The following editorial ran in the Daily Hampshire Gazetteon November 8, 2007, and is run with the permission of the paper.
Douglas Amy, a political science professor at Mount Holyoke College, may sound like a voice in the wilderness when he extols the virtues of government, but his message is a good antidote to the cynicism that currently pervades American politics.
Amy believes that government can be a force for good, particularly when it comes to dealing with some of our more intractable problems, such as the lack of affordable health care, threats to the environment, and poverty.
"Government," he says, "is not some big scourge on society. It's the way we get together collectively to solve our problems."
There's been a tendency to view the government as a blunderbuss that lurches from crisis to crisis, recklessly spending taxpayer money without regard to results. To be sure, there's been no dearth of examples. In Massachusetts, the Big Dig has become a monument to government waste and political favoritism.
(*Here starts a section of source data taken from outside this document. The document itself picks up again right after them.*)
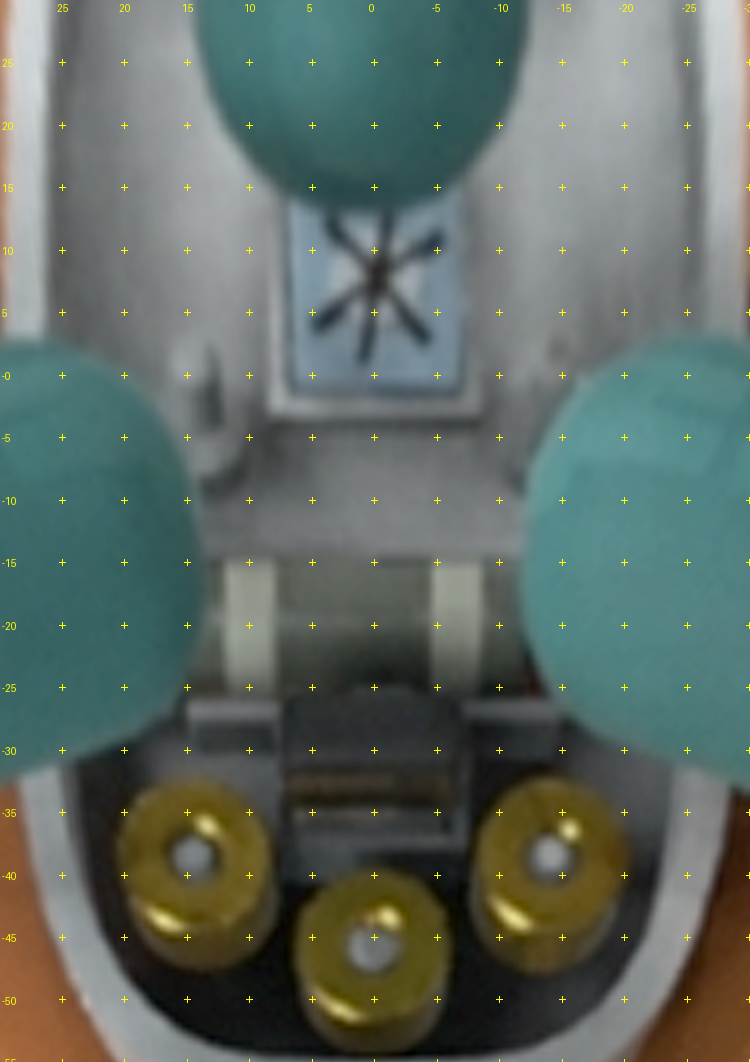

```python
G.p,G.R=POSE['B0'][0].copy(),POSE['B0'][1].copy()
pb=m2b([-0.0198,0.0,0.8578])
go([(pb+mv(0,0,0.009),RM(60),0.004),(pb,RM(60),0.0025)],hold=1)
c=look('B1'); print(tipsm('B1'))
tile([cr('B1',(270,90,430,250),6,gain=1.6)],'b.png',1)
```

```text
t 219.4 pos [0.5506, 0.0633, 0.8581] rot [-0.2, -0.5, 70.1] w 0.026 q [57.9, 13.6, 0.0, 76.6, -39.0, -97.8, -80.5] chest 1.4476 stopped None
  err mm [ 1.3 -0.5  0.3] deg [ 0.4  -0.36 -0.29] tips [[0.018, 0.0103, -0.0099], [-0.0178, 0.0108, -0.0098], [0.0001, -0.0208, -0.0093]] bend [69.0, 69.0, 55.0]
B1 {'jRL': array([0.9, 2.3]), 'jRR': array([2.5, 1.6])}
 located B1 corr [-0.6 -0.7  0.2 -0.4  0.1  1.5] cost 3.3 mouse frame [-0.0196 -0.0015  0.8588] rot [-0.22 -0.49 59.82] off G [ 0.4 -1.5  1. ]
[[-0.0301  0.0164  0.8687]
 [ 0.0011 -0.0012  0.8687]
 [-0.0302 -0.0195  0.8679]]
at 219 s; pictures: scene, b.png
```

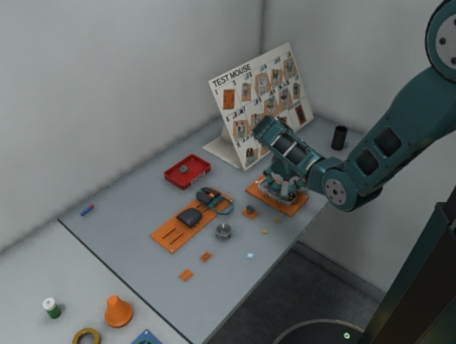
Nationwide, we need only look south, to New Orleans, to recall the debacle that masqueraded as a federal response to Hurricane Katrina.
While a certain amount of skepticism toward government can be healthy, there's been a negative streak in the body politic that only fosters cynicism and apathy. It can be traced back to the 1980s when, during his first inaugural speech, President Ronald Reagan declared: "Government isn't the solution; it is the problem."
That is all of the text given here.